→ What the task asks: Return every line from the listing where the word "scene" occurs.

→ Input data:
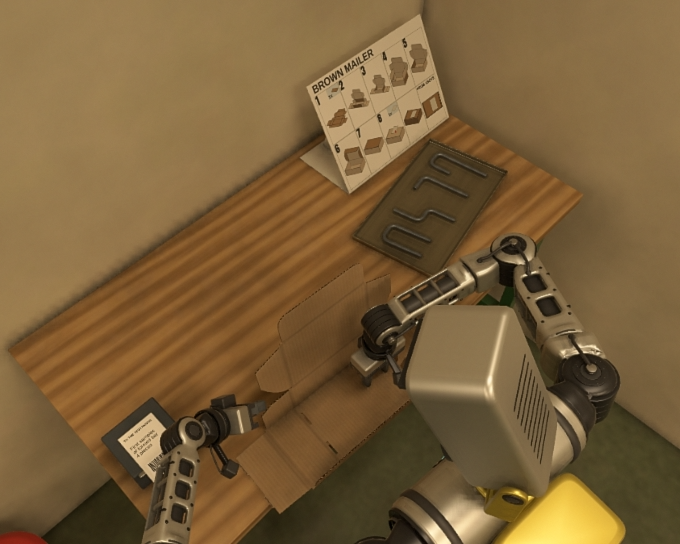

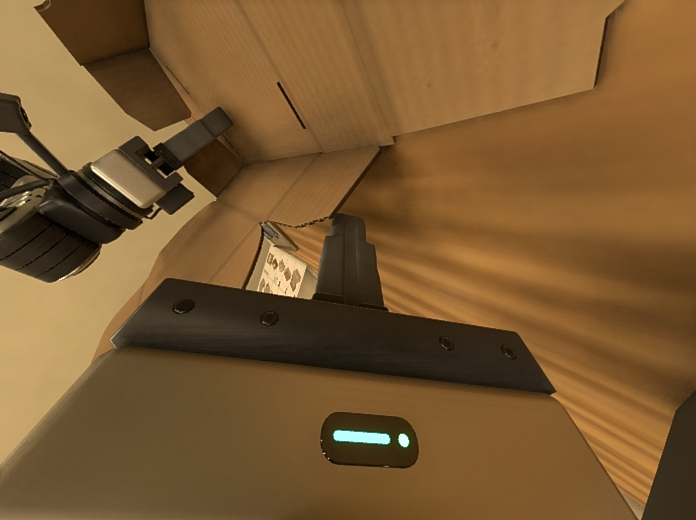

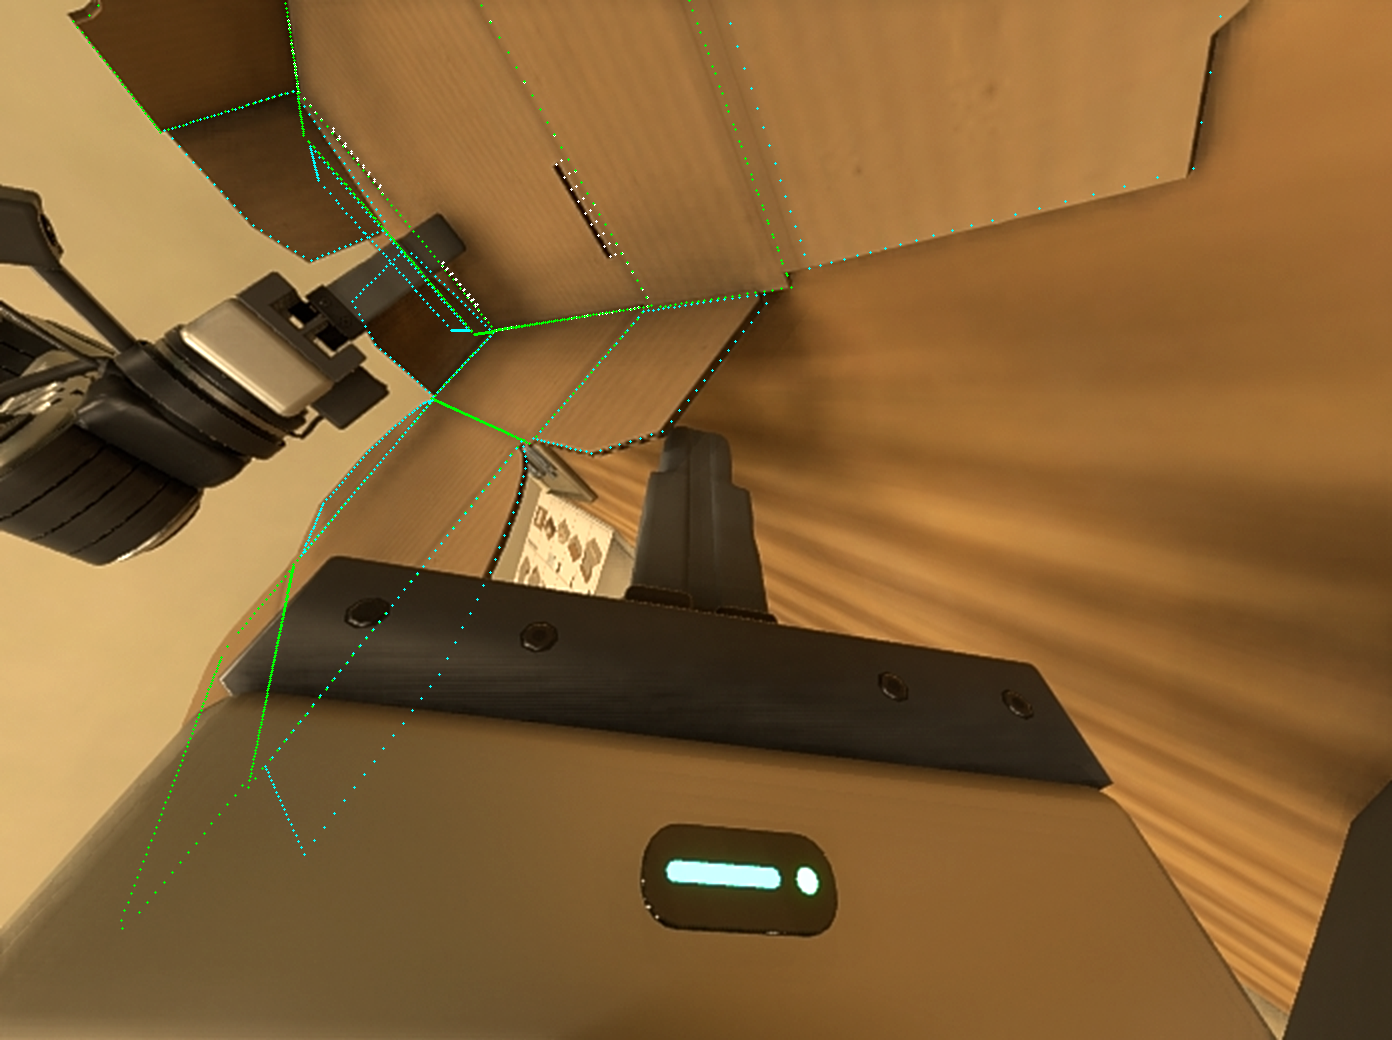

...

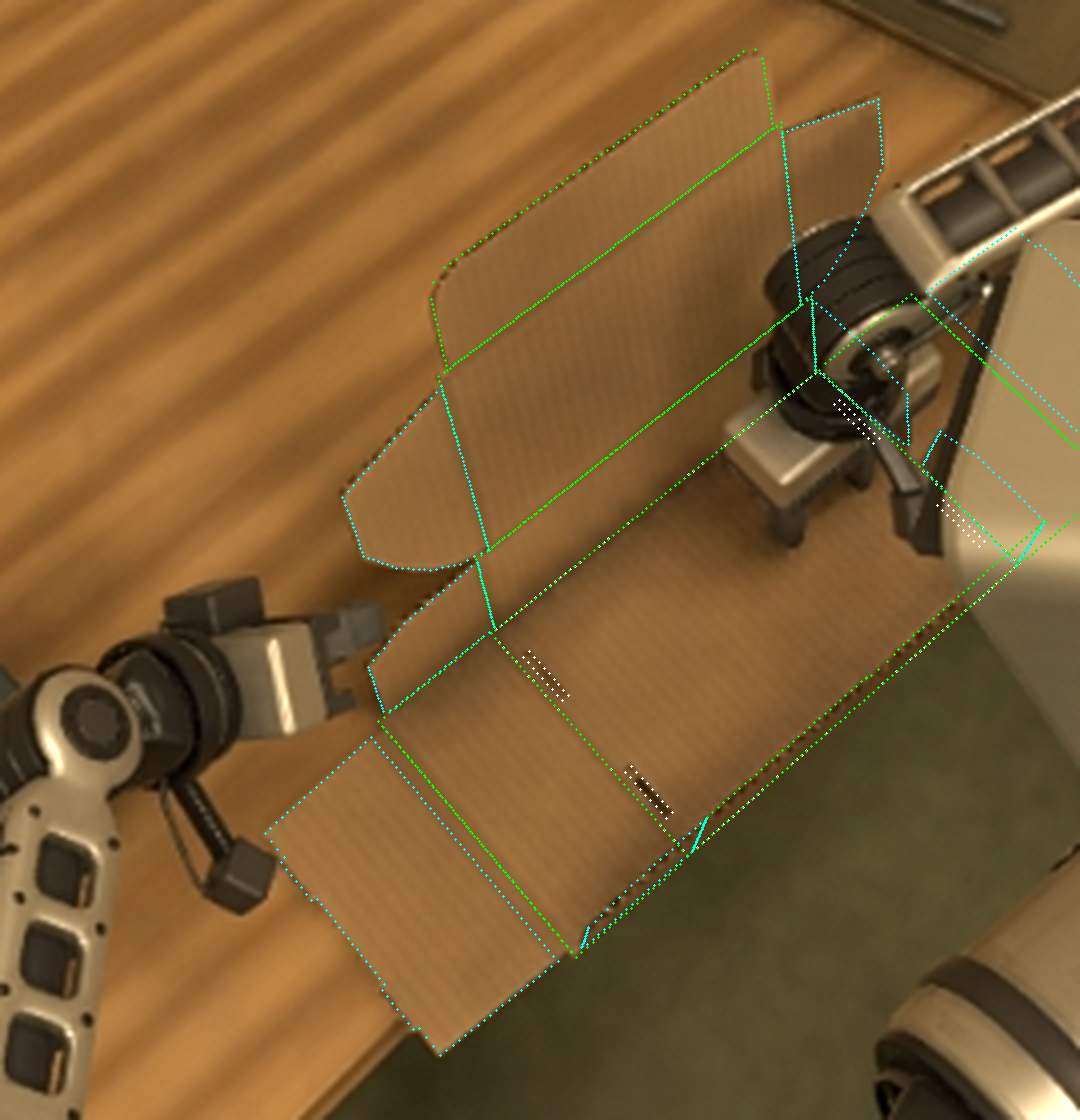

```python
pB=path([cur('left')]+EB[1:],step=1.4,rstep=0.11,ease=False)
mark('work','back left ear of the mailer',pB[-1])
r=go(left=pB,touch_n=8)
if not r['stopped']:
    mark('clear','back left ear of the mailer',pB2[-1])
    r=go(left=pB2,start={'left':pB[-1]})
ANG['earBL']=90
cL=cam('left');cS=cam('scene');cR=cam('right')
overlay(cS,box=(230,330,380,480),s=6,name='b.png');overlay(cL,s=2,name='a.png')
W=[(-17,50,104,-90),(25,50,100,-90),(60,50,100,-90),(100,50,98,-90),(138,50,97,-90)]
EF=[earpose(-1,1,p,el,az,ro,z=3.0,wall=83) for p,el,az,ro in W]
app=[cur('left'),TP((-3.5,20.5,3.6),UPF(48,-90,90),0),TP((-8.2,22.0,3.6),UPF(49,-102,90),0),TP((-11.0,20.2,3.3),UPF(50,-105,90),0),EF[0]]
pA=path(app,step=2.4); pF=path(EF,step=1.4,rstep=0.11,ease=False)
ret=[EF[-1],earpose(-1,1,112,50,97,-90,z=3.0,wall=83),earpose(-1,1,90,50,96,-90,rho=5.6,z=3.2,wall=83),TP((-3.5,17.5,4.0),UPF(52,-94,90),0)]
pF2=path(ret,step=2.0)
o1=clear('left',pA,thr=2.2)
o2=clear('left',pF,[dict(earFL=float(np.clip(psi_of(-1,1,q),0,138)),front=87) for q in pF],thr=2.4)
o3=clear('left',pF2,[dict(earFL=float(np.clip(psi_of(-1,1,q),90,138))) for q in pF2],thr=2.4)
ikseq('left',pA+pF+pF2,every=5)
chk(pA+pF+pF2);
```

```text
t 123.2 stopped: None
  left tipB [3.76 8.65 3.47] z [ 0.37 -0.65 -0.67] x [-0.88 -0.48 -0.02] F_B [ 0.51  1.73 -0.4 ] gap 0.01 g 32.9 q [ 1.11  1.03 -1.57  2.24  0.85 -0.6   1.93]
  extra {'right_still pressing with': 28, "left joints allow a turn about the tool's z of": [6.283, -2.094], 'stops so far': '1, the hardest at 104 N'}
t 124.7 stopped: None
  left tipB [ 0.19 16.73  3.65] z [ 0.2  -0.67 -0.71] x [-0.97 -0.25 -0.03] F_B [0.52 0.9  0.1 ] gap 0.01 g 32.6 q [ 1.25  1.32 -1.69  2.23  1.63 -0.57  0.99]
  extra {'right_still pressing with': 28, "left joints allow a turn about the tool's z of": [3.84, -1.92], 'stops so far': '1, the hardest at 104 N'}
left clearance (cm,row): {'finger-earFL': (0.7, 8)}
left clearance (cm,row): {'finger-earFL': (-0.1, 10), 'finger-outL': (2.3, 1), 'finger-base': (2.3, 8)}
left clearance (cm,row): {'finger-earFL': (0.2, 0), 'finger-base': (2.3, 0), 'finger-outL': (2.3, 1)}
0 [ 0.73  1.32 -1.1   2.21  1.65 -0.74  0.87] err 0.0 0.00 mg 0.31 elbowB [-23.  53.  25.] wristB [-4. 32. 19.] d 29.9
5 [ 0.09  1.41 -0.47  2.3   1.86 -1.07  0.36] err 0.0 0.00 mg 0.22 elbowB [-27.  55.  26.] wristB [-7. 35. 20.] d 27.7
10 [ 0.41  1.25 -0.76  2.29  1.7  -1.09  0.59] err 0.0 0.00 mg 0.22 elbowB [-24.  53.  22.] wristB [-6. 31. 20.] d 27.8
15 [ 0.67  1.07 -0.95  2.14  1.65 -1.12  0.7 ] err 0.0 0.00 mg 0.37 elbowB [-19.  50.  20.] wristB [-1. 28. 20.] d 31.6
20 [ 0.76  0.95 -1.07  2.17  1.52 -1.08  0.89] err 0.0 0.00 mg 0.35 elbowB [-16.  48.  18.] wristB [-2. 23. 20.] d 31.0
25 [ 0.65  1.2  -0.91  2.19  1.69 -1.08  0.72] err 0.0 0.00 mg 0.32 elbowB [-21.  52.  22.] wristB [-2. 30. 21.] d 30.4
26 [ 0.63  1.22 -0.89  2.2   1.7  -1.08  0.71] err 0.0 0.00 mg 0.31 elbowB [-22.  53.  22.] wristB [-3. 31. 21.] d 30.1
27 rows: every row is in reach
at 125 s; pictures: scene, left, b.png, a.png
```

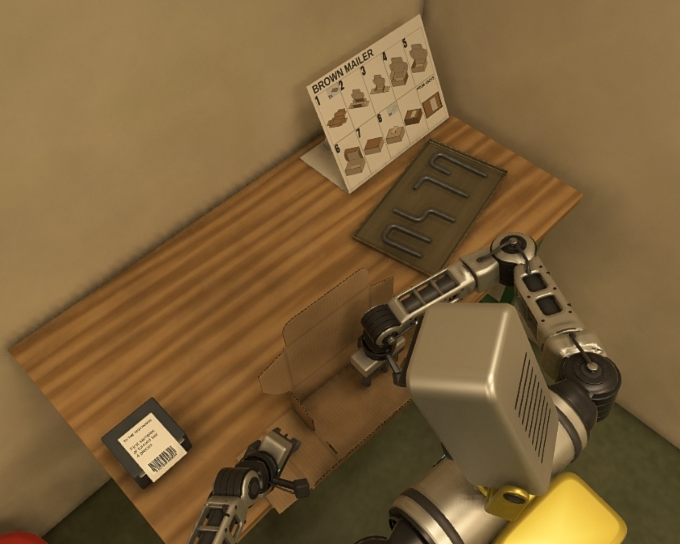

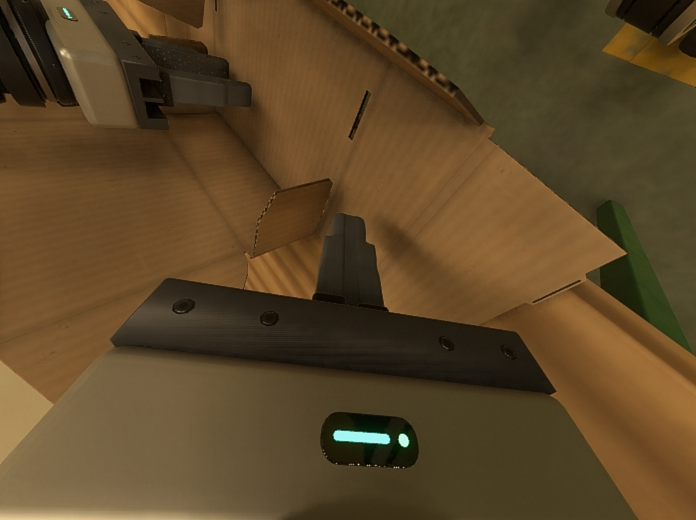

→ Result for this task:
cL=cam('left');cS=cam('scene');cR=cam('right')
at 125 s; pictures: scene, left, b.png, a.png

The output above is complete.